According to Tsakalotos, this will be sufficient for at least 22 months while the country prepares to exit the markets. It will be sufficient for “at the very least 22 months and, depending on other assumptions and to what happens, it could be a bit longer than that,” he added, while being upbeat when assessing the overall framework of the agreement. “The debt is now viable, we can have access to the markets now and in a context of surveillance and by continuing our reforms we can pursue this”.
Greece’s primary surpluses is expected to be at 2.2% GDP from 2023 to 2060, according to Tsakalotos. The country will still have to sustain an higher primary surplus of 3.5% GDP until 2022 to continue to ensure that its fiscal commitments are in line with the EU’s fiscal framework. Tsakalotos believes this will be a challenge, calling it “a tough requirement”. The package, he said, was laid out on a “take it or leave it” basis and, for Greece, it had “to take the whole package” under the circumstances.
EU Commission welcomes the agreement
EU Commission President Jean-Claude Juncker, said after the deal was reached that the “Eurogroup agreement paves the way for a successful conclusion of the programme and a new chapter for the country (Greece). I will always fight for Greece to be at the heart of Europe. I pay tribute to the Greek people for their resilience and their commitment to Europe. Their efforts were not in vain”.
Draghi and Lagarde look to long-term sustainability
The President of the European Central Bank Mario Draghi also welcomed the deal, saying the agreement will improve the sustainability of Greece’s debt.
“We welcome the Eurogroup’s readiness to consider further debt measures in the long term in the event that adverse economic developments materialise,” Draghi said. “We believe that the adoption of the set of debt measures agreed by the Eurogroup will improve debt sustainability in the medium term.”
IMF Managing Director Christine Lagarde echoed Draghi saying she thought the mid-term measures were a positive step forward, but that the IMF still “has reservations” over the long-term.
The IMF had been waiting for debt relief measures from Greece’s European creditors before adding €1.6 billion to the Greek programme. Largarde pointed out that the agreement achieved falls short of what the IMF has set as necessary requirements to calm fears about Greece’s long-term solvency, particularly after the final stretch of negotiations over the third Greek bailout stretched out for as long as the did. The IMF now does not have enough time to approve the disbursement. “Time has clearly run out,” Lagarde said, but added that “the IMF will remain fully engaged in supporting Greece in sustaining its economic recovery and achieving more robust growth in the post-programme period.”

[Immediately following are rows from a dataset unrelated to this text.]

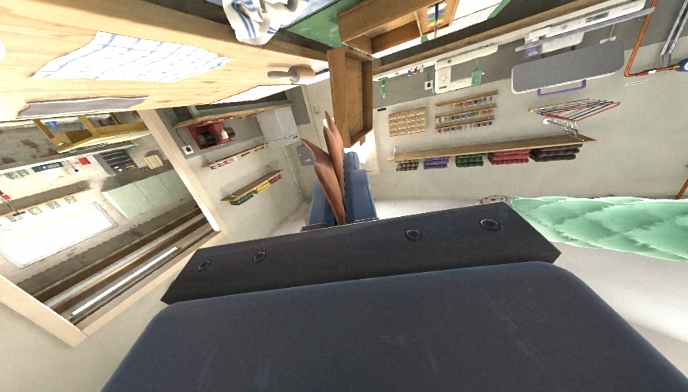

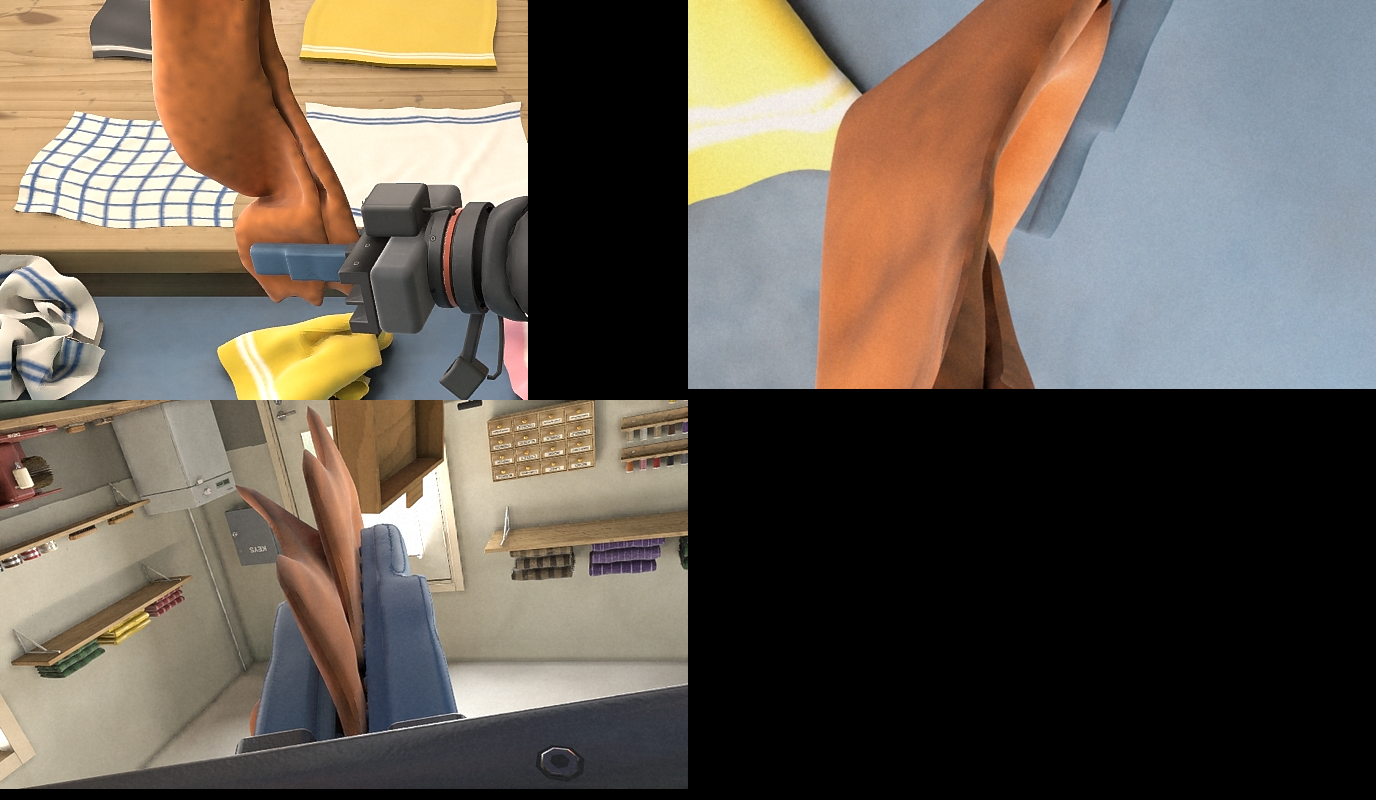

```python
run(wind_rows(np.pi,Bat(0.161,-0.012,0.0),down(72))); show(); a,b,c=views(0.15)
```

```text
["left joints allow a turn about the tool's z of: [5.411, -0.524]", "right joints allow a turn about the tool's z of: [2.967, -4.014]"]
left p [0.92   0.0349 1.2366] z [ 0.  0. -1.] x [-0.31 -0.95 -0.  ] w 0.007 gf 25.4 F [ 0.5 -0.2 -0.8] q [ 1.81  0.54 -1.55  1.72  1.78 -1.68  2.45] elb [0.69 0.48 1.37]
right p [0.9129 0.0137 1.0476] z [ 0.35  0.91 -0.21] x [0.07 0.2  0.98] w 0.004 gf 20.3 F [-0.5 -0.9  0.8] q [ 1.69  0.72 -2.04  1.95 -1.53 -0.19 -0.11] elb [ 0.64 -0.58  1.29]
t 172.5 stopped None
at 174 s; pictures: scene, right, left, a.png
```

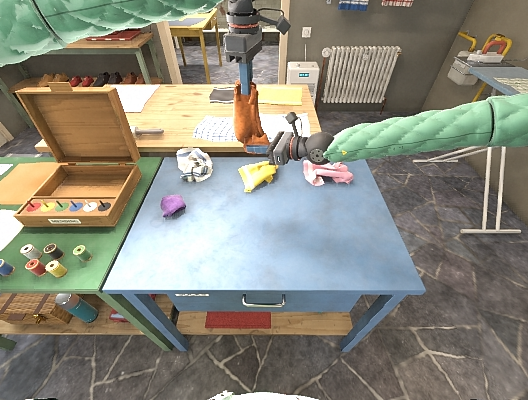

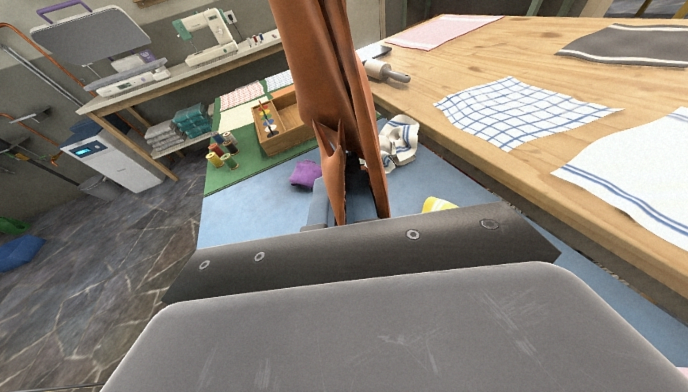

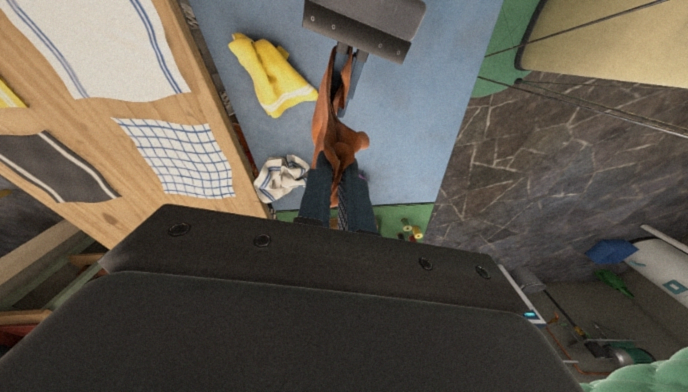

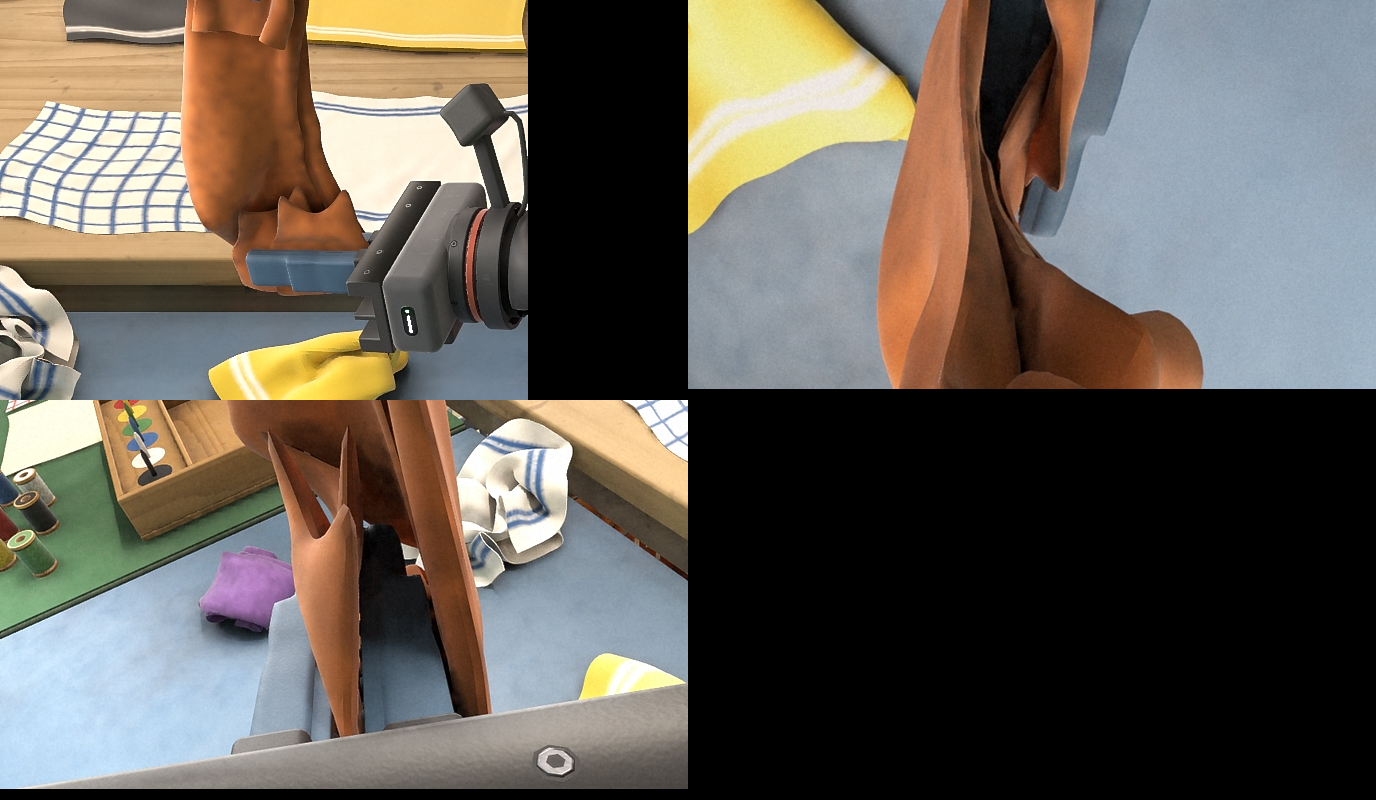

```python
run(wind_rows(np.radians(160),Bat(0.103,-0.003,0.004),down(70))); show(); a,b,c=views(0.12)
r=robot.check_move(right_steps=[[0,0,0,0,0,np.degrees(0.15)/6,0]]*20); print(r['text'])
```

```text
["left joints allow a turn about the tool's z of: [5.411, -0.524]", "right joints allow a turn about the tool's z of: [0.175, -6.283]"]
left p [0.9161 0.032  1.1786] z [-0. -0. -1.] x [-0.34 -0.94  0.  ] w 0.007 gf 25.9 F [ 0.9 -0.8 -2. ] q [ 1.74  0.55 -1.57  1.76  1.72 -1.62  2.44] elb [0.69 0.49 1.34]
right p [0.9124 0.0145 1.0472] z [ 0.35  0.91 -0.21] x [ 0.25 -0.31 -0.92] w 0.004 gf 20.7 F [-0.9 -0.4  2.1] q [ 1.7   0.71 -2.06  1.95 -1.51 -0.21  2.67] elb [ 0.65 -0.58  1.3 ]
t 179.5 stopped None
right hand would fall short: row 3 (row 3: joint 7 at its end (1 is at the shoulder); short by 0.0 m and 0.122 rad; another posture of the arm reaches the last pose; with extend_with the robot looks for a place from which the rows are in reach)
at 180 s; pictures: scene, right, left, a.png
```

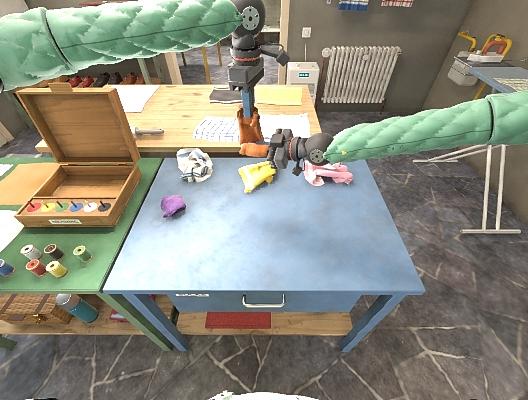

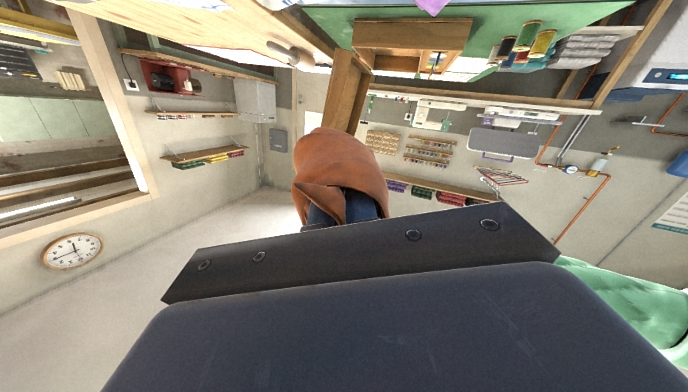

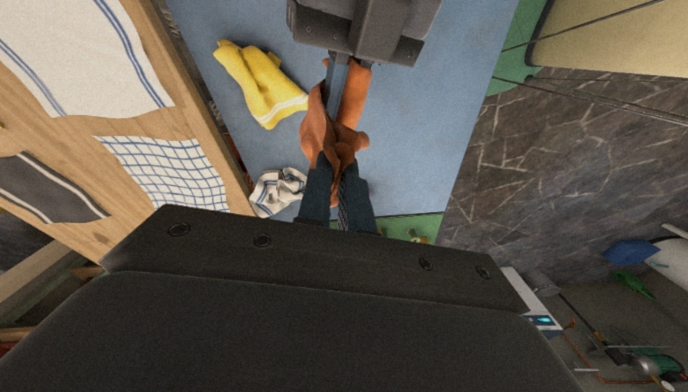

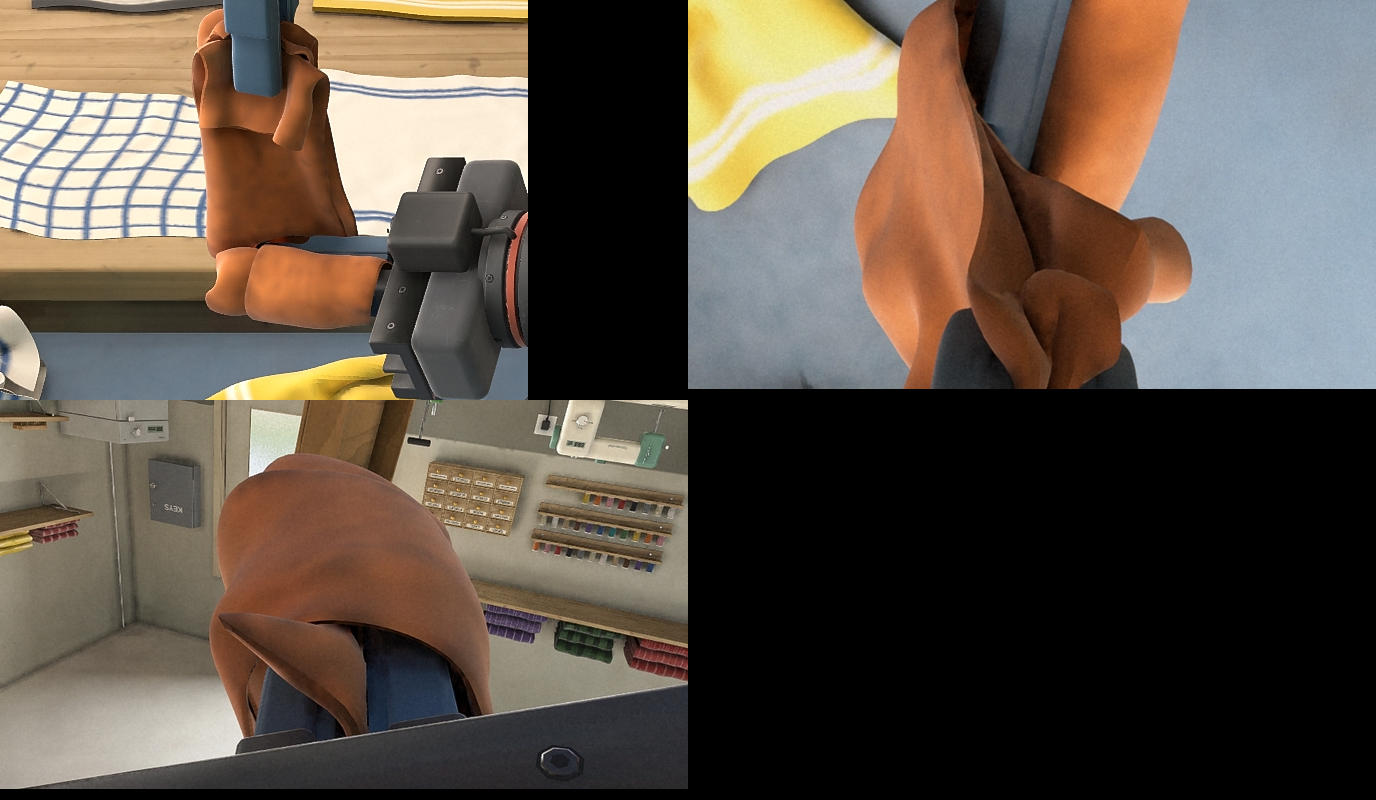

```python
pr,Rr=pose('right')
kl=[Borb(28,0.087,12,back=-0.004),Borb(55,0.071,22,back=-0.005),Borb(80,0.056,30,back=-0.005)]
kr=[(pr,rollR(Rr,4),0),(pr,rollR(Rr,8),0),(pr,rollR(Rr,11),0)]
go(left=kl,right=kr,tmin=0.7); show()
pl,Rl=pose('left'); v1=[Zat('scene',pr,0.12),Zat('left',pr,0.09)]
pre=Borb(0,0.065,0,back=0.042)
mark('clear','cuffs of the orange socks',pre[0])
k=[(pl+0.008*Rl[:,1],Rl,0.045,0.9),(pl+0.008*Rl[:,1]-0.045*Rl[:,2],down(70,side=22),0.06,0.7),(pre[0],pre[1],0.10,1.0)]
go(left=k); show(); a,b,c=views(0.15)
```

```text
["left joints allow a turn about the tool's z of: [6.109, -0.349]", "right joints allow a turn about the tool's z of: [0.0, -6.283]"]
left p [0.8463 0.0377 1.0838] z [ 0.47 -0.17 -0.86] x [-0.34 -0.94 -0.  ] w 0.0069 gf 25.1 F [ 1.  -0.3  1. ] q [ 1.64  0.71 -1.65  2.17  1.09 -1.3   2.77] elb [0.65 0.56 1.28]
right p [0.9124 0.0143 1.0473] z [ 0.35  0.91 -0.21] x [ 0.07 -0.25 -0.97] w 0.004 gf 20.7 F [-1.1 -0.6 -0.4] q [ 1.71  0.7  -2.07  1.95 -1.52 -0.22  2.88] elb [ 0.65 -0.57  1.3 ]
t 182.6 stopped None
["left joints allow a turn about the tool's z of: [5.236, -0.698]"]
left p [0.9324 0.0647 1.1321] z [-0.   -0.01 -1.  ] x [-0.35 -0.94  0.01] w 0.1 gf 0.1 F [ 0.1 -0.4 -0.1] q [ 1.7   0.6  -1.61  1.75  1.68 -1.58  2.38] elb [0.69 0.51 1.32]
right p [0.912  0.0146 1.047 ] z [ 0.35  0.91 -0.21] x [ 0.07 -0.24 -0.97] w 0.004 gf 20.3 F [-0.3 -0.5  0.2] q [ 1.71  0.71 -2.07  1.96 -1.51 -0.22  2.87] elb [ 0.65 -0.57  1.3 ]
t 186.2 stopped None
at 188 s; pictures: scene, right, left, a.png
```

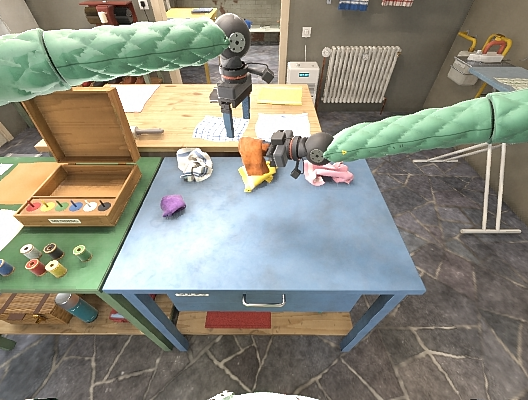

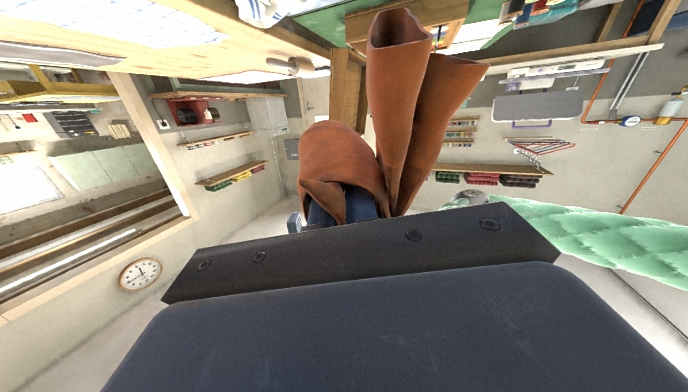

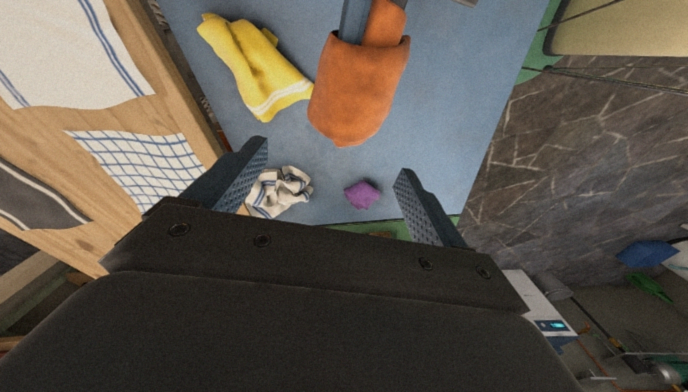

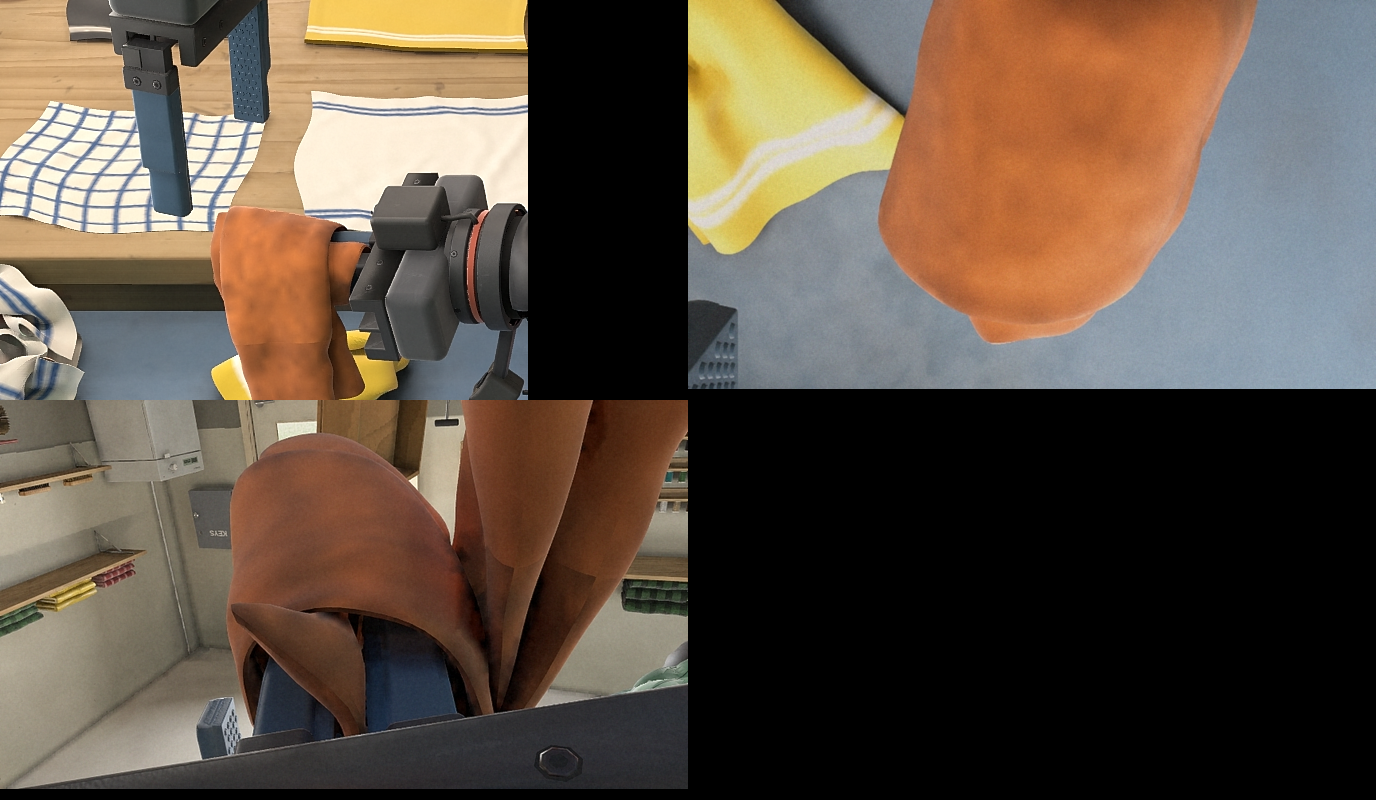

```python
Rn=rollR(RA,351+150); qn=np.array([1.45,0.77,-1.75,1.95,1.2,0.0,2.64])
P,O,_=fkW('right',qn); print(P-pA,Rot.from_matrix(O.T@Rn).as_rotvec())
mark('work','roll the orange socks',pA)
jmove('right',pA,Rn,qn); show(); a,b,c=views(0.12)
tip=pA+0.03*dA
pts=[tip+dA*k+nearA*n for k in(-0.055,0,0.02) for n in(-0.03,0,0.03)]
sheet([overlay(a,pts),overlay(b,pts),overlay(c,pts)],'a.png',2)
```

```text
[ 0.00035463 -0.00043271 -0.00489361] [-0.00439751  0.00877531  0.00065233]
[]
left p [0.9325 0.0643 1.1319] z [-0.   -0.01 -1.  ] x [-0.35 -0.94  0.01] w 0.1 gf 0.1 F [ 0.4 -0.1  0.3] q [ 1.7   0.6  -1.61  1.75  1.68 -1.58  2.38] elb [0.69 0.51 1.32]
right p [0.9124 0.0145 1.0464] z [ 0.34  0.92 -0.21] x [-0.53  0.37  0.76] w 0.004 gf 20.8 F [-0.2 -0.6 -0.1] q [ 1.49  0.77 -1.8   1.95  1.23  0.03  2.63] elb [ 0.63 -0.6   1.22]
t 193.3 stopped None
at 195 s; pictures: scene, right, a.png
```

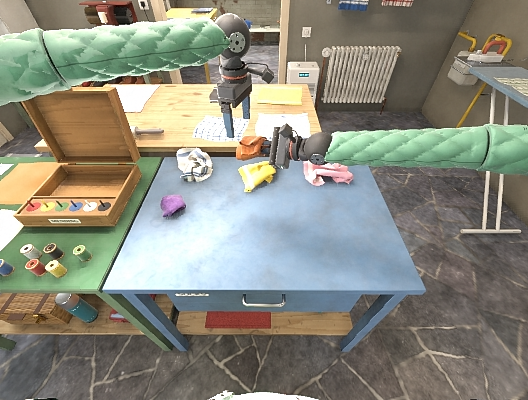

The IMF will begin assessing the sustainability of the Greek debt “as early as next week,” Lagarde said on the early hours of Friday, adding that the fund will remain engaged in Greece and will participate to the monitoring of the Greek economic performance and reforms after the end of the programme.
Other agreed debt measures include the return of some €4 billion in profits to Athens from the Eurozone central bank that was made on Greek bond holdings and the abolition of a €220 million annual penalty attached to the so-called “step-up loans”. The measures are interlinked with Greece’s need to fundamentally reform its financial and fiscal structure, social welfare, financial stability, labour and product markets, and public administration.